Atlas Tugged

Eight years ago, every sophisticated critic had the same sophisticated criticism to make of (the admittedly terrible) Atlas Shrugged movie: how absurdly anachronistic it was to think that a modern economy could depend on something as coarsely physical as railroads. OMG. SMH. According to the wisdom du jour, then as now, the future is digital–a condition that renders the world of crudely physical things dispensable.

Here we are, eight years later:

Union Pacific, a major rail carrier, also expressed relief at the deal. “We look forward to the unions ratifying these agreements and working with employees as we focus on restoring supply chain fluidity,” the company said in a statement.

Mr. Walsh wrote on Twitter that the agreement “balances the needs of workers, businesses, and our nation’s economy.”

“Our rail system is integral to our supply chain,” he said in a follow-up tweet, “and a disruption would have had catastrophic impacts on industries, travelers and families across the country.”

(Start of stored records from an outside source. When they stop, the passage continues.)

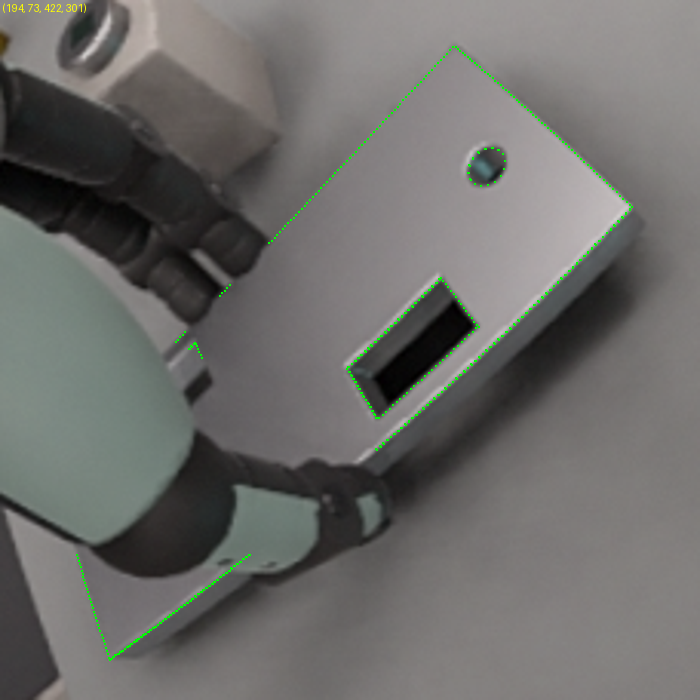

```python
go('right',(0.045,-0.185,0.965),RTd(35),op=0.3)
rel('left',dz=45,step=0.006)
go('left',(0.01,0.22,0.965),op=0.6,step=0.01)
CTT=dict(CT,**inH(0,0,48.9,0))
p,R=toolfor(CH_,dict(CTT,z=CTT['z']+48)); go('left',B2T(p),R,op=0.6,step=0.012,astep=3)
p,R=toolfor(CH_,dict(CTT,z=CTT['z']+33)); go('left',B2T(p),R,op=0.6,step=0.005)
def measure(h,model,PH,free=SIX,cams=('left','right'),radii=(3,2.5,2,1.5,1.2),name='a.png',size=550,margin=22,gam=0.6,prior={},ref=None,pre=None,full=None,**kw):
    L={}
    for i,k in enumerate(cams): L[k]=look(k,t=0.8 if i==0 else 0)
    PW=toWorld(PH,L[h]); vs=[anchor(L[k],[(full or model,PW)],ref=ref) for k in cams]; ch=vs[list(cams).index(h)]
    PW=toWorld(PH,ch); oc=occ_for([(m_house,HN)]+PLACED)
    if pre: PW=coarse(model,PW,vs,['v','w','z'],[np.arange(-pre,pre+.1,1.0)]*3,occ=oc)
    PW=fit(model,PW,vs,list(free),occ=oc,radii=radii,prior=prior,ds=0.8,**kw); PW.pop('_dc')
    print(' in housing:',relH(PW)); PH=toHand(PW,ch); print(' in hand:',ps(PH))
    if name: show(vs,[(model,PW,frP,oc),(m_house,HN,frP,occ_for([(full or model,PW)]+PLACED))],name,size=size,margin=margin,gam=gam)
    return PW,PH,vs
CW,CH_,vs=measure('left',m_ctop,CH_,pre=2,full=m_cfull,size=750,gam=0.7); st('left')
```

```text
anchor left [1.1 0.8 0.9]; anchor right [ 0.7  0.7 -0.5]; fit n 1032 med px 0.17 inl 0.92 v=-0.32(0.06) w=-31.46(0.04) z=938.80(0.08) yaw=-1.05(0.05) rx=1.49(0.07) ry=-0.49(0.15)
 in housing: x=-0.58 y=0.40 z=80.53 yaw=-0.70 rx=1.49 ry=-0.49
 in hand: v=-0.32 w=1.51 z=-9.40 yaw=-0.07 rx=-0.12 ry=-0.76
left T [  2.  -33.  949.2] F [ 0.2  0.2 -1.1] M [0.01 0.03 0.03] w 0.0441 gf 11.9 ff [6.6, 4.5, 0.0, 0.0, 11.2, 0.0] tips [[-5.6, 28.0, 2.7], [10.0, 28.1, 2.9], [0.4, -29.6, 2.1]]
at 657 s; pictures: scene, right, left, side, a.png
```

2 thoughts on “Atlas Tugged

    • I don’t own a car, so I travel to and from work every day by train. It seems self-evident to me that plenty of people do the same: I see them every day, twice a day. The proximity of urban centers, office parks, malls, and medical centers to rail lines would likewise seem to suggest that trains have some importance in this, our modern economy, and could in principle have more importance than they do. And I’m just talking about commuter trains, not freight trains. Add freight trains to the mix, and it becomes awfully hard to see what the anti-train smugness was about.